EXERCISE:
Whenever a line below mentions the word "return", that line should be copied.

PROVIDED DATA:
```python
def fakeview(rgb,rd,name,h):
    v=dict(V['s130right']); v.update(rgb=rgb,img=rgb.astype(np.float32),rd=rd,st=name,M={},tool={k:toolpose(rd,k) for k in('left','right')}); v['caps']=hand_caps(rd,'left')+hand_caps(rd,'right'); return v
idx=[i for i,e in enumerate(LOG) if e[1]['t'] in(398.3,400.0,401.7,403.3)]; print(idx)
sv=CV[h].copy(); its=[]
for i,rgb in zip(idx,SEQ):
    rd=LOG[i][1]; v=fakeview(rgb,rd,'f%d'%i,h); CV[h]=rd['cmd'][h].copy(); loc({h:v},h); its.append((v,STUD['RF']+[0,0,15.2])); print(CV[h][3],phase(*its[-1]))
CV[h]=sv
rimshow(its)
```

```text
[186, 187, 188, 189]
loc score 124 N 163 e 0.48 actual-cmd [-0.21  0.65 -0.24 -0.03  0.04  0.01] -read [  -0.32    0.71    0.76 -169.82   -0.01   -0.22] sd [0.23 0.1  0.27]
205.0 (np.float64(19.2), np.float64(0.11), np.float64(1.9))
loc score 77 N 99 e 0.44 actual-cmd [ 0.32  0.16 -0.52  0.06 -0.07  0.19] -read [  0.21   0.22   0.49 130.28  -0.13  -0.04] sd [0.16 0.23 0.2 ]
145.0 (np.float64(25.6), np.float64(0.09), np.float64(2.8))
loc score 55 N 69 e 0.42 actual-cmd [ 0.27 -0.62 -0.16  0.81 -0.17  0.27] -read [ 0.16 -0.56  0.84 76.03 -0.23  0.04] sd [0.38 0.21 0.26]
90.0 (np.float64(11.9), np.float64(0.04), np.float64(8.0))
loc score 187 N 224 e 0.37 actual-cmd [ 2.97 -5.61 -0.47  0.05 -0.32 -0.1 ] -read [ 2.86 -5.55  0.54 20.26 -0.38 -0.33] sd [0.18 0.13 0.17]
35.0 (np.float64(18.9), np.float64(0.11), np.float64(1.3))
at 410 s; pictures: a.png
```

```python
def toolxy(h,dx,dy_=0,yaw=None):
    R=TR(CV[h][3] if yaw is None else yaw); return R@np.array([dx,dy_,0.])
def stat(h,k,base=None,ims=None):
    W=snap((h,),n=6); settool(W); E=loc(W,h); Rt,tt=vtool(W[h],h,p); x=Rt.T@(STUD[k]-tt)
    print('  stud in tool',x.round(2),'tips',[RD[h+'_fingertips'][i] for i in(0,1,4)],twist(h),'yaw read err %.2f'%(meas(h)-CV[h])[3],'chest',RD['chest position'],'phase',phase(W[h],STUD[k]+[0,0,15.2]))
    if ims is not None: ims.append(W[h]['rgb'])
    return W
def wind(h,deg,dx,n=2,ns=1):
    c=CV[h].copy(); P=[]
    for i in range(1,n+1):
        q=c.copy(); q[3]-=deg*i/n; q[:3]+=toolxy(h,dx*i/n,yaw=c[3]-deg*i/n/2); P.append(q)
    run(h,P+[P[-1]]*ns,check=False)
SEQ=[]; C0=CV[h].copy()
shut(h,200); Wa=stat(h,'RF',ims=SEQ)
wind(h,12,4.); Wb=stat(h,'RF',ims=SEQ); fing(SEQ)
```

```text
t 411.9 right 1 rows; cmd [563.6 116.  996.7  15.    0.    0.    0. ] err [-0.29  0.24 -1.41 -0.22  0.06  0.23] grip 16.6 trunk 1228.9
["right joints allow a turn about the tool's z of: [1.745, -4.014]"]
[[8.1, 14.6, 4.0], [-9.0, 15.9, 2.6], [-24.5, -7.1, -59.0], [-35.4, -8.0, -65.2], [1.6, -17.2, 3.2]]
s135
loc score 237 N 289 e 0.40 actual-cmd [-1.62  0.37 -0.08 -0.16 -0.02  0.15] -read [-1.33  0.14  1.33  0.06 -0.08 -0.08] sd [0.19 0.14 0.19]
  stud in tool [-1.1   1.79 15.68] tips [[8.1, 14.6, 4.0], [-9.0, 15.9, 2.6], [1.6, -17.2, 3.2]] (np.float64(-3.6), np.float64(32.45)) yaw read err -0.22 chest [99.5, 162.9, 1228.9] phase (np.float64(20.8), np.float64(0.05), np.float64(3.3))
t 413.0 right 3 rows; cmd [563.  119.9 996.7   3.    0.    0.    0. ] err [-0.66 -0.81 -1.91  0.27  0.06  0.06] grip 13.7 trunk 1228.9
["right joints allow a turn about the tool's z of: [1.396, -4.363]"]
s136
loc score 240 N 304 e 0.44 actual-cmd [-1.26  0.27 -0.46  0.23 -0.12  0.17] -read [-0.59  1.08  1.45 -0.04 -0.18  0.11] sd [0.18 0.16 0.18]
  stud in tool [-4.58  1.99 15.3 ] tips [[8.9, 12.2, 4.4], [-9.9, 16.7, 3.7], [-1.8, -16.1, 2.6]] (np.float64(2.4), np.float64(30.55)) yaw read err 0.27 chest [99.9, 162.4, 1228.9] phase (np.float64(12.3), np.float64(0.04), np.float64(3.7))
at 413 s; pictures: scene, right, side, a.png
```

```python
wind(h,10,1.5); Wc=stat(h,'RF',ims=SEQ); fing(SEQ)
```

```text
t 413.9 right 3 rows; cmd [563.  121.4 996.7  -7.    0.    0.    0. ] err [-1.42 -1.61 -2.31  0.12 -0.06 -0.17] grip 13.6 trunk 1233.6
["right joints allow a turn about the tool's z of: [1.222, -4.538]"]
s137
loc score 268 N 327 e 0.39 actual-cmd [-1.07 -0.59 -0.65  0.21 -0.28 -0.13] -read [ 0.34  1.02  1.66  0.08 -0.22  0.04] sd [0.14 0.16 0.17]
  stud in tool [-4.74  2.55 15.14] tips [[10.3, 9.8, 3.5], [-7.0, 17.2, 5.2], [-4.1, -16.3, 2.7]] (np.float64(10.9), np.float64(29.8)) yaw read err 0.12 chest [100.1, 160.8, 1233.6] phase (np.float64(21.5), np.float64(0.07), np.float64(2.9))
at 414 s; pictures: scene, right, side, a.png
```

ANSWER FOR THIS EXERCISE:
    v=dict(V['s130right']); v.update(rgb=rgb,img=rgb.astype(np.float32),rd=rd,st=name,M={},tool={k:toolpose(rd,k) for k in('left','right')}); v['caps']=hand_caps(rd,'left')+hand_caps(rd,'right'); return v
    R=TR(CV[h][3] if yaw is None else yaw); return R@np.array([dx,dy_,0.])
    return W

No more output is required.